By Taylor Luck

AMMAN – A Japanese-French bid to build Jordan’s first reactor cleared an international legal hurdle on Tuesday as nuclear officials narrow in on their selection of a nuclear technology vendor.

The Japanese parliament approved a cooperation accord with the Kingdom yesterday, paving the way for the export of nuclear technology to Jordan, a major legal hurdle to a bid by a joint consortium comprising Japanese firm Mitsubishi Heavy Industries and French firm AREVA.

“The Japanese Diet took several months to take everything into account before making what we think is the right decision and great news for Jordan,” Jordan Atomic Energy Commission Vice Chairman Kamal Araj told The Jordan Times.

According to Araj, the commission has completed its technical vetting of the short-listed bids and has started this week the evaluation of the financial offers from three short-listed firms.

In addition to the Japanese-French consortium, the commission is currently weighing bids from Canada’s AECL and Russia’s AtomStory Export to construct a Generation III 1,100-megawatt reactor by the end of the decade.

According to an industry source, Amman may be leaning towards the Japanese-French technology, which has yet to be applied at the commercial level, due to its relatively low water cooling technology.
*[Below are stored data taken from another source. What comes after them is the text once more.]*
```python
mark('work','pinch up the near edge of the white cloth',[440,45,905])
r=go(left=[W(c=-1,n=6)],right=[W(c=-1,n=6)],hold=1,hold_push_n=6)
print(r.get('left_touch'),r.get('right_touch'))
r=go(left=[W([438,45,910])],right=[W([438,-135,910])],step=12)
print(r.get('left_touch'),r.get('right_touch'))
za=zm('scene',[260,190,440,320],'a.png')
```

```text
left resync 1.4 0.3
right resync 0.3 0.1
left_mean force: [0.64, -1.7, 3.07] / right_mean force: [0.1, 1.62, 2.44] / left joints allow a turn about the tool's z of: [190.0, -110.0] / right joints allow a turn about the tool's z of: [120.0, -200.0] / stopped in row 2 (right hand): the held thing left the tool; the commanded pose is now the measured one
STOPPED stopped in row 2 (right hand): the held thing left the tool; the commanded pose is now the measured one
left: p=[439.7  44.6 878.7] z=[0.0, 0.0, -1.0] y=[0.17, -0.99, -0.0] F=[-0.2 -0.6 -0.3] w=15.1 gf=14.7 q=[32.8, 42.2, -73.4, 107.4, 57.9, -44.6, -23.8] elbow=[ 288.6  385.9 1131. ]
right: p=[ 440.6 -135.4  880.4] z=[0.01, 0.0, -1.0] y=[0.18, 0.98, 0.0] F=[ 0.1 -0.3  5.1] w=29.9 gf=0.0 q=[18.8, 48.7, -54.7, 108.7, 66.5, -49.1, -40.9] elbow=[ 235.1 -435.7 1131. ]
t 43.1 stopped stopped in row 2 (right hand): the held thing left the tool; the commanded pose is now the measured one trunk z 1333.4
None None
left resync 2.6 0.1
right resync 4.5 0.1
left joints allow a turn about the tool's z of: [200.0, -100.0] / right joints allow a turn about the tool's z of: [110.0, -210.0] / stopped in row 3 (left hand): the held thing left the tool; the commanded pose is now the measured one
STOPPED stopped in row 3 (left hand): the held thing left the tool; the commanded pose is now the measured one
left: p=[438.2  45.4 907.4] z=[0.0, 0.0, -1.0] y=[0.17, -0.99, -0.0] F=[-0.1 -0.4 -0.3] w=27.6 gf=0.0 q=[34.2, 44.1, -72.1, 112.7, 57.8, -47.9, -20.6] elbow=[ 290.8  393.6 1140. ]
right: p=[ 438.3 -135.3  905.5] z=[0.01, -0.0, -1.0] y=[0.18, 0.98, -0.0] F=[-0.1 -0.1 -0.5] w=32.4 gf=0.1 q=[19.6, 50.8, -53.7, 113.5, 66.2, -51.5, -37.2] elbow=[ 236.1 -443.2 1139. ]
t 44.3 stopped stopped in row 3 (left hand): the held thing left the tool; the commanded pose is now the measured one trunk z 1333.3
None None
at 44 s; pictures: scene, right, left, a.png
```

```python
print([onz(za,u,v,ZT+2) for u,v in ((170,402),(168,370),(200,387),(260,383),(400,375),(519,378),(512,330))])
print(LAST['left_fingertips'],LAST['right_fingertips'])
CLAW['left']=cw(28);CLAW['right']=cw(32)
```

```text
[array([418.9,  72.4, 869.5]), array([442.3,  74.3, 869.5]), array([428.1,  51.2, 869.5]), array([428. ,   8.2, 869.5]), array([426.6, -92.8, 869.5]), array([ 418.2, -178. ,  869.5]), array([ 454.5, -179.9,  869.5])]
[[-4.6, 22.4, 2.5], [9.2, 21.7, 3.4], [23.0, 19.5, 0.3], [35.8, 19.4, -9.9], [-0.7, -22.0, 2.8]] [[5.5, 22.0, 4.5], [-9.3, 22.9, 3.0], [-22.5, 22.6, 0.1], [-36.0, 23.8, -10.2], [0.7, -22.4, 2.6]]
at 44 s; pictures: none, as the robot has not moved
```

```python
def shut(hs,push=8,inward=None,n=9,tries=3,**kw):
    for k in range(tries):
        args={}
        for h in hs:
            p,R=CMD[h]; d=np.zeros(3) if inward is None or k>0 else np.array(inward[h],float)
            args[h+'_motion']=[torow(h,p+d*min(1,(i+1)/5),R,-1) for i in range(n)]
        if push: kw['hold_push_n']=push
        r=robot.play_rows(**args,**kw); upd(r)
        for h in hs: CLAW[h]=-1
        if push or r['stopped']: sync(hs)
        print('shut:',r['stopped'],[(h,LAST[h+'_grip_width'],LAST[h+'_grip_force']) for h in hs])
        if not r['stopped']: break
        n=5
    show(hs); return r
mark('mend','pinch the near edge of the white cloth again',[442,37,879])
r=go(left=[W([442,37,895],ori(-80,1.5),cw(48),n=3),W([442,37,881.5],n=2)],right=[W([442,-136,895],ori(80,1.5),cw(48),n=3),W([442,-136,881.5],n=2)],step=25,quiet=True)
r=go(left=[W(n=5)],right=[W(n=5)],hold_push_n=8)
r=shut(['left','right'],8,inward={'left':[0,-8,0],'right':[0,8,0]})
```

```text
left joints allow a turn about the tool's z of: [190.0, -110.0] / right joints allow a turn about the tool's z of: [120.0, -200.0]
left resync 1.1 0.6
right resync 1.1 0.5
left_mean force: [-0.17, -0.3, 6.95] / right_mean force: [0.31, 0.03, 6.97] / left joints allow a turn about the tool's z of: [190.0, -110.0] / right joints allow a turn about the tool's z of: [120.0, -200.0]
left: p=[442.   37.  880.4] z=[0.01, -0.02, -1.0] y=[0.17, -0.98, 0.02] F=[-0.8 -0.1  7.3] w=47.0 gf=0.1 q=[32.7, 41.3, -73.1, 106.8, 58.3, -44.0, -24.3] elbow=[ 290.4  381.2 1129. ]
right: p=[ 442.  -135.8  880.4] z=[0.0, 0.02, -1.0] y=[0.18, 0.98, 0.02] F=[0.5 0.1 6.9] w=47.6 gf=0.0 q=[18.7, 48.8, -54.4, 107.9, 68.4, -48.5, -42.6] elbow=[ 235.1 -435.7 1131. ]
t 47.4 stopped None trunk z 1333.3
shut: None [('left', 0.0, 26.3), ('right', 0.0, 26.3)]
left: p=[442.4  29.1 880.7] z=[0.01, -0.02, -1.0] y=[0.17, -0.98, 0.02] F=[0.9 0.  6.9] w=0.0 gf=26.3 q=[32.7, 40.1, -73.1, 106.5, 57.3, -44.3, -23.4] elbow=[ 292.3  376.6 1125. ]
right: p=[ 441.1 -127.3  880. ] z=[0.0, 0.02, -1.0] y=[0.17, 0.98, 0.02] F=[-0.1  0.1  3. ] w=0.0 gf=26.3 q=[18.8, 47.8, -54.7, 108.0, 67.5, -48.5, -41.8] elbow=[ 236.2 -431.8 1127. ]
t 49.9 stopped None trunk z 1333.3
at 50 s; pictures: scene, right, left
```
In addition to cooling solutions, atomic energy officials have previously indicated that financing and technology adaptability will be key factors in Amman’s selection of a reactor vendor.

The Diet approved its nuclear cooperation agreement with Jordan, inked in September 2010, and was among four nuclear accords ratified by the Japanese parliament yesterday.

Japanese lawmakers also endorsed nuclear treaties with Russia, South Korea and Vietnam in what industry experts describe as a positive sign of Japanese nuclear industry’s recovery from this April’s Fukushima accident.

“This is a positive sign that the nuclear industry in Japan has recovered,” Araj added.

Energy officials have prioritised nuclear energy as key to weaning the Kingdom off energy imports, which cost Jordan 98 per cent of its gross domestic product.

The commission is narrowing in on a reactor vendor, with the winning bidder to be announced in the first quarter of 2012, at a time when the Kingdom’s nuclear power programme has come under popular criticism.

In addition to health and economic concerns, anti-nuclear activists point to the intensive water needs for reactor cooling, estimated at some 30 million cubic feet per year, and the economic viability of the Kingdom’s uranium reserves as grounds to freeze the programme.

Energy officials point to stable electricity prices and a relatively low carbon footprint among nuclear power’s advantages.